Unfortunately, silk highs only last so long and this morning I woke up nauseous and feeling sick all day, probably psychosomatic considering I'm an anxious person, but feeling terrible nonetheless. I missed student teaching, but luckily they have off school tomorrow and Friday, so I have a long weekend to feel better, collect my bearings, and well, knit.
Finally, an update on my Meret:
It looks like something that fell off a sheep in a dirty, mangy, clump (Do sheep get mangy?). I'm using a yarn I got at an open air market in Ohio, close to my hometown. It's *clearly* handspun in that sometimes the thickness of the yarn goes from "Bulky?" to "basically sewing thread" which annoys the cats out of me, but is a characteristic I've seen in some commercial yarns as well.

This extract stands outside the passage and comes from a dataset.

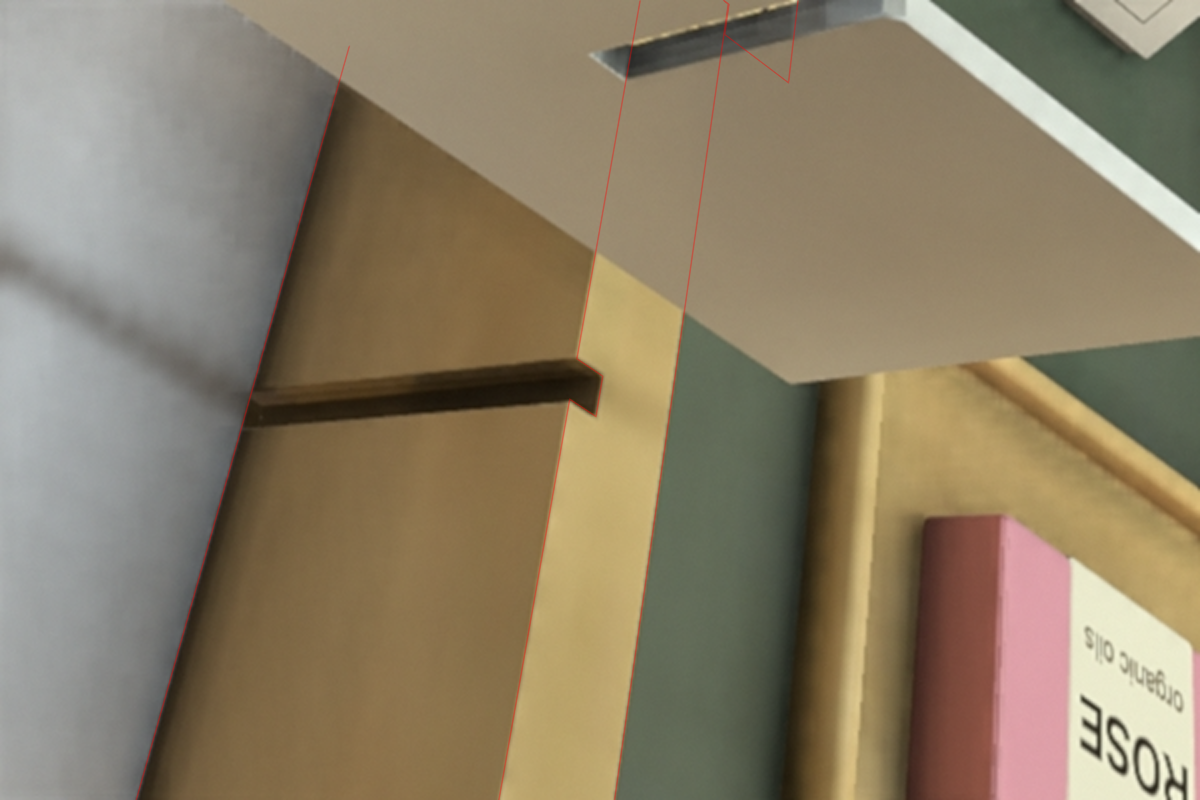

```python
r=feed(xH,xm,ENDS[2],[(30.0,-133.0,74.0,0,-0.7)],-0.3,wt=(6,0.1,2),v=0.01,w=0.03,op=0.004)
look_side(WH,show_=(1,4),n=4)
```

I got it in a gigantic hank hanging off a wall, and you know, call it the novelty of the whole situation of being surrounded by miles and miles of people's junk and finding yarn, but I got it for cheap too! In any case, as you can see, it looks terrible. That being said, I'm allowing the blocking process to redeem it. It is a lace pattern which makes blocking inevitable, but I'm hoping it will smooth out the gauge madness issues as well.
Speaking of blocking, I have surrendered the cowl to the blocking process, where she lies now in wait. It was just too scrunched up and uneven on the edges.